P25

Study of ferroptosis transmission by small extracellular vesicles in epithelial ovarian cancer cells

C Alarcón-Veleiro(1,2,3) R Mato-Basalo(1,2,3) S Lucio-Gallego(1,2,3) M Quindós-Varela(3) T Al-Qatarneh(1,2,3) A Vizoso(1,2,3) M C Arufe(1,2,3) J A Fafián-Labora(1,2,3)

1:UDC; 2:CICA; 3:INIBIC

Epithelial ovarian cancer (EOC) is the deadliest gynecologic cancer in women and current treatment involves surgical reduction of tumors followed by combination chemotherapy. Although treatment is effective, many EOCs recur and develop chemoresistance. In the last year, ferroptosis, a novel form of regulated cell death featured by the accumulation of iron and toxic species of lipid metabolism in cells, has emerged as a promising anti-tumor strategy for EOC treatment. This process has a high potential to become a complementary treatment to the current anti-tumour strategies to eliminate resistant cells and to avoid the relapse. Cancer cells, like other cells in the body, release small extracellular vesicles (sEVs) that allow the transport of substances from the cells themselves to communicate with their environment. Here, we shown the transmission of ferroptosis in epithelial ovarian cancer cells (OVCA) through sEV.
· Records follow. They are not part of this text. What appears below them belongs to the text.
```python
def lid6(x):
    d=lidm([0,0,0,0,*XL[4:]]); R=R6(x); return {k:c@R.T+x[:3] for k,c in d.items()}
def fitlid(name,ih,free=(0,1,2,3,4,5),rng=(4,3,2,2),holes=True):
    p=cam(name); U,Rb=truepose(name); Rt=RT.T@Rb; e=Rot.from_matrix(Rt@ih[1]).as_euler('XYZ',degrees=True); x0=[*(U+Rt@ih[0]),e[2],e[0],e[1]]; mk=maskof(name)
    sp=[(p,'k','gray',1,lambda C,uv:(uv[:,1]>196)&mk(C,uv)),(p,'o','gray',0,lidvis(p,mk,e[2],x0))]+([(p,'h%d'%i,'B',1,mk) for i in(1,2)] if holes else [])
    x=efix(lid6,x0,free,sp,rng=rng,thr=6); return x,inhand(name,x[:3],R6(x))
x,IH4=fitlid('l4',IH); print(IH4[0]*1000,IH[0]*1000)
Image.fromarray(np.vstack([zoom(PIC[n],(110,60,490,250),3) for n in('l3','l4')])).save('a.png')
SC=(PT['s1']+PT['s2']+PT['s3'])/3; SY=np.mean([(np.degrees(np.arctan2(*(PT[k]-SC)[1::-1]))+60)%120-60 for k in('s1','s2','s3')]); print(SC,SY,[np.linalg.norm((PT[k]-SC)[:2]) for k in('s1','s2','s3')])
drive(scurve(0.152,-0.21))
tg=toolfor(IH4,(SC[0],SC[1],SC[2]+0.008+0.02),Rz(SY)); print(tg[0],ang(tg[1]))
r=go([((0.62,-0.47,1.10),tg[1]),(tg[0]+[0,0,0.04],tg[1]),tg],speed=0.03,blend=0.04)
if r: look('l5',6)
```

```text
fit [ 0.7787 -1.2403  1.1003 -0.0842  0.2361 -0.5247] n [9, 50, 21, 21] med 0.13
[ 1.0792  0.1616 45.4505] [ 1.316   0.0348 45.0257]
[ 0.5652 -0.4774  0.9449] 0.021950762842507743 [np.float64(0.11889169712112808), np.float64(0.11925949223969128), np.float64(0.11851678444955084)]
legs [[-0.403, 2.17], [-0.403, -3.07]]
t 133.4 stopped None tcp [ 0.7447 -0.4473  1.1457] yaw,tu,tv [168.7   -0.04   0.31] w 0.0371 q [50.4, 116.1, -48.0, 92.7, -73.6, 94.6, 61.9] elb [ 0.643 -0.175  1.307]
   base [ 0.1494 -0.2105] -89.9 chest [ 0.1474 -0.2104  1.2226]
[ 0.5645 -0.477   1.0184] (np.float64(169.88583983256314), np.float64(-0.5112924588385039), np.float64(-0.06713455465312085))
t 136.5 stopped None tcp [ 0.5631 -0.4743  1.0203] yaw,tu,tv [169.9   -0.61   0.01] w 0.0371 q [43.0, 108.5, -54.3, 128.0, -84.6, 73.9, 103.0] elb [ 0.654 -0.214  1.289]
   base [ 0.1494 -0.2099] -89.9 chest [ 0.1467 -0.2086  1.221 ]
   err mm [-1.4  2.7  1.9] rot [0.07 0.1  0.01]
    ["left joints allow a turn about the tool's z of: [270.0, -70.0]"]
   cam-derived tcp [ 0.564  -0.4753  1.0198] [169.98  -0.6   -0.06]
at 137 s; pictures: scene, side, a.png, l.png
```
We evaluate the colony formation capacity, viability and ferroptotic parameters as MDA levels, GSH/GSSG ratio and intracellular Fe2+ levels on OVCA cells treated with supernantant (SN) and sEVs from F-OVCA cells. We found the sEV from F-OVCA treatment decrease the colony formation capacity, the cell viability and GSH/GSSG ratio and increase the MDA and Fe2+ levels. However, SN fraction doesn’t induce ferroptosis process. Our results demonstrate the capacity of sEV to regulate ferroptosis by paracrine way in OVCA cells. Thus, we discovered the importance of the sEV in the communication between cells in OVCA which would mediate the ferroptosis process.